J’imaginais rentrer immédiatement dans le sujet, mais il me conseille et doucement je me détends. Pourquoi démarrer par un propos lourd voire anxiogène. Non ! il a raison. Il faut que je me replonge sur ces premières années de tranche de vie, mon environnement, ma famille, ce qui m’a construit, ce qui m’a rendu résistante finalement à cette grande frustration vécue plus tard. Quelle chance, je vais pouvoir dire enfin à chacun combien il a été important, repenser aux moments de bonheur insouciants, réfléchir à cette évolution forcée qui m’a projetée violemment d’une condition de jeune femme en éclosion à un état de maturité à réinventer.

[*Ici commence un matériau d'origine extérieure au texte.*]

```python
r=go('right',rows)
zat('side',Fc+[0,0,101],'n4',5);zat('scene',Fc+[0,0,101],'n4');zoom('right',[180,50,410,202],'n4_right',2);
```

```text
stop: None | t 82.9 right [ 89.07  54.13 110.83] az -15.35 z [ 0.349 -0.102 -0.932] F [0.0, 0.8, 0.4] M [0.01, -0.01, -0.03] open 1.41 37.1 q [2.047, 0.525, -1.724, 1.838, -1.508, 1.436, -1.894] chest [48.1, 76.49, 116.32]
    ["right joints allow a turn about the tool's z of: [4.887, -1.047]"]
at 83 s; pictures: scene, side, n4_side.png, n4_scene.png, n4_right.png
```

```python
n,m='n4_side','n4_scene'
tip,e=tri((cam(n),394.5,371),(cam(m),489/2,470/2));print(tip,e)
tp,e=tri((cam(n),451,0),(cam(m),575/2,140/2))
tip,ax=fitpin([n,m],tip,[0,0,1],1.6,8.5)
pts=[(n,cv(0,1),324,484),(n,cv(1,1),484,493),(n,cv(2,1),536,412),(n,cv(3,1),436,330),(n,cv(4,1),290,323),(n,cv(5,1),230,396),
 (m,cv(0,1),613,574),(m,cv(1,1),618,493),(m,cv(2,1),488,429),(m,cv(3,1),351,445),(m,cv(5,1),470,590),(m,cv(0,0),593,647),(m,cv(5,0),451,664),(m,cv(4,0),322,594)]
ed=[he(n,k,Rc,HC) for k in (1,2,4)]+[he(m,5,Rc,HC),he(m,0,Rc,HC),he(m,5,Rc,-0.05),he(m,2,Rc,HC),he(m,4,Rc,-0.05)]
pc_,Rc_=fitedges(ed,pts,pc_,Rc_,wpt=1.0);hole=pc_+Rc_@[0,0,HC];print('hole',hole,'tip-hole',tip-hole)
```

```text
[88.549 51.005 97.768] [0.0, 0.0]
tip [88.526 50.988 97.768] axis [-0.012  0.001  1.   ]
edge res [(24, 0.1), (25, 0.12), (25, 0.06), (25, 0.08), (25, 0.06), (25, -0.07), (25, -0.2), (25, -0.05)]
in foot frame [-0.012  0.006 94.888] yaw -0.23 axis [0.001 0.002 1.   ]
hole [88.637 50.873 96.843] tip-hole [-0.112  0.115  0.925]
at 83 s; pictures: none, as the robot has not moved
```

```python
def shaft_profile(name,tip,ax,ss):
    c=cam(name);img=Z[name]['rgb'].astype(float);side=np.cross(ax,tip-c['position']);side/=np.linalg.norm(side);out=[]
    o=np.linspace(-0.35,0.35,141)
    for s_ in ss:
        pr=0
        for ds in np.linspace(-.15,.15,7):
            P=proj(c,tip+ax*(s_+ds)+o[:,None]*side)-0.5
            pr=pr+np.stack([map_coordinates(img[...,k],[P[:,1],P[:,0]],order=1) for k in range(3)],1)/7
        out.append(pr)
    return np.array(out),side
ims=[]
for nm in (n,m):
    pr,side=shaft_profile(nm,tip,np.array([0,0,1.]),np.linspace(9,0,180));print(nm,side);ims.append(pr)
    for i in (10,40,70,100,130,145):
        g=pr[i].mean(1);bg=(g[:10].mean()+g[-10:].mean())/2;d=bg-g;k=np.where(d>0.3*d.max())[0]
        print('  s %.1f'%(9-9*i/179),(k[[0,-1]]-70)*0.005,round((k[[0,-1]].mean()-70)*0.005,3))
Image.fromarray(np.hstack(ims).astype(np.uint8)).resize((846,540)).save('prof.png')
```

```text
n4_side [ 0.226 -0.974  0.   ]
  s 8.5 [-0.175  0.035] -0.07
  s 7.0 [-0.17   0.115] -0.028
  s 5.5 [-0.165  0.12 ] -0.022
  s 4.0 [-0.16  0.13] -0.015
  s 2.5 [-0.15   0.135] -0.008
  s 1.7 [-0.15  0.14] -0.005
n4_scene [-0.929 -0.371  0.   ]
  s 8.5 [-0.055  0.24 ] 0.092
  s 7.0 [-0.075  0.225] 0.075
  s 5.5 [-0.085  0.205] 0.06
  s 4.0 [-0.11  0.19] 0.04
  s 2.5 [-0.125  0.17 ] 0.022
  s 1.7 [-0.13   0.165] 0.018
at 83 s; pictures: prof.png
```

Doucement, nous commençons. Finalement, tout est simple. Il suffit de ne rien omettre ni personne et ça c’est loin d’être évident. À chaud, ainsi, comment ne pas oublier de mettre en avant les gens et les choses qui ont terriblement compté. Parfois on en est tout juste conscient. Je suis désolée par avance pour tous ceux qui ne seraient pas cités, il n’y aura là aucune malice. Mais que ce moment va être intéressant et utile !

Que dire de l’autorité de Madame Roselyne M. qui m’a tellement impressionnée, moi, la petite fille timide et anxieuse de CM1 –pourquoi vraiment, je n’en sais trop rien. Et Monsieur P., ce professeur de dessin totalement  « perché », cet artiste à la grande barbe d’un autre monde, qui m’aimait bien car finalement je lui ressemblais. Sans doute lui dois-je cette aspiration particulière pour l’artistique, la danse, la musique, le dessin. Que de beaux moments à raconter finalement !

Je ne pensais pas procéder ainsi et je réalise que mettre en forme l’histoire de ma jeune vie est finalement une très grande chance. Quel plaisir de pouvoir revenir sur ce que j’ai vécu, dans cette famille nombreuse, présente, aimante et secourable. Je sais déjà que je lui dois, même si cela n’a pas été toujours facile, ma capacité de résistance et de lutte. Cette résilience d’aujourd’hui je la lui dédie. Une nouvelle fois, merci ! Je vous prends par la main et vous invite avec un énorme plaisir, vous mes parents, mes ami(e)s, mes confident(e)s, mes soignant(e)s, tous mes proches et tous ceux qui demain auront à lutter contre l’adversité, à découvrir, vu par moi, le « chemin éclairé de la mal voyance ».